I might have a solution to the sluggishness!

I have been complaining - I’m not the only one :wink: ) to the sluggishness of Dorico when there was many flows in a project.
To day Ben Byram-Wigfield tested my latest project and reported back that he didn’t find it slow and hard to work on.
So I tried to download and install Dorico 2 pro to my MacBookPro 2014, and guess! It ran the project much quicker than on my Mac Pro 6.1!!
So I thought maybe it was because that the e-licenser was connected directly to my MacBookPro. So back at the Mac Pro I tried to connect the e-licenser directly and I THINK it works okay!
So maybe try this if you find that Dorico is slowing down!

Thanks for sharing this. It could be useful if other users experience the same sluggishness that they write their feedback here with this issue.

I would be very surprised if the e-licencer had any effect on run-time speed at all, because Dorico doesn’t call into it very often once it’s running. I would be interested to see some statistics if you really find that it is faster.

No, you are right I don’t think the speed of Dorico is affected by how the e-licenser is connected! But I have now tested the time Dorico needs to delete the last flow of a series of 28 in 2 different situations: 1) 9 layouts opened, and 2) 1 layout open. By open I mean that the layouts are present in the tabs.
In the first situation it took 43 sec from the click on delete until Dorico was ready to move on, in the test where only one layout was open it took 6 secs.!

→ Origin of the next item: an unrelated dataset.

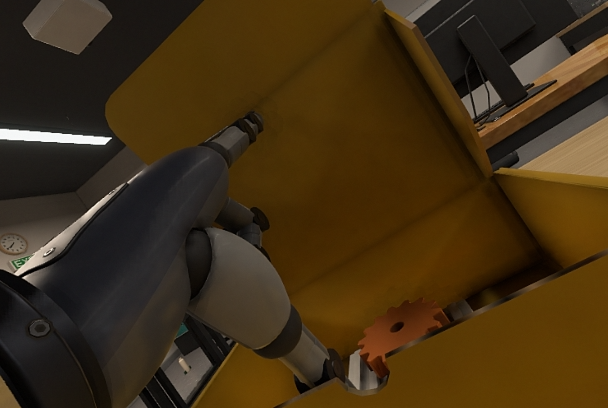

Yes, this is a well-known performance characteristic of the software: when you have multiple layouts open in multiple tabs, Dorico is doing more work. Each layout is processed separately, so every edit you make is processed for each open layout. To as great a degree as is practical this processing is carried out in parallel, which is why having a computer with more CPU cores will normally perform faster with Dorico than a computer with fewer CPU cores. And some operations are much more expensive than others: most Setup mode operations (such as adding, deleting or reordering players and flows) require the open layouts to be recalculated from scratch, more or less equivalent to the time it takes to reopen the project from disk.

The best strategy to avoid waiting longer than necessary for Dorico to complete these kinds of tasks is to do the following: close all tabs except for the layout you need to work on; if possible, make that layout a part layout rather than the score layout; save, close and reopen the file with just that single layout showing. This step is important, because even after you close existing tabs, at least one of the layouts (the one that was open when you last opened the project) will always be maintained in memory even if it doesn’t have a tab showing. So if you have the full score open when you open the project, then switch to a part layout, the full score is still being updated in the background, and the full score is of course generally the most expensive to update, as it has the most players and flows.

So close all but the layout you need to work on. Close additional windows. Save, close and reopen the project. Now carry out the expensive Setup mode operation you need to do, and it should be considerably faster.

Obviously as the program matures we want to try to improve these kinds of issues, but even though we understand the performance characteristics of the software very well by now, making changes to the architecture to ameliorate these characteristics is not a simple job. Making Setup mode operations faster is a high priority, but it also requires some careful work to redesign certain bits of Dorico’s core architecture, which both cannot be done quickly and which takes us away from adding other kinds of features to the software. Performance is itself a feature, of course, but as such it has to be balanced in priority terms against all of the other features that we want to add to the software.

Hi Daniel,
will unticking all the part-layouts for all the flows in a project (except the score layout), also increase the responsiveness?
See screengrab;

No, provided you’re not editing those layouts, they’re not doing any harm.

Since my initial post I have switched to a Mac Studio Max, and Dorico runs great!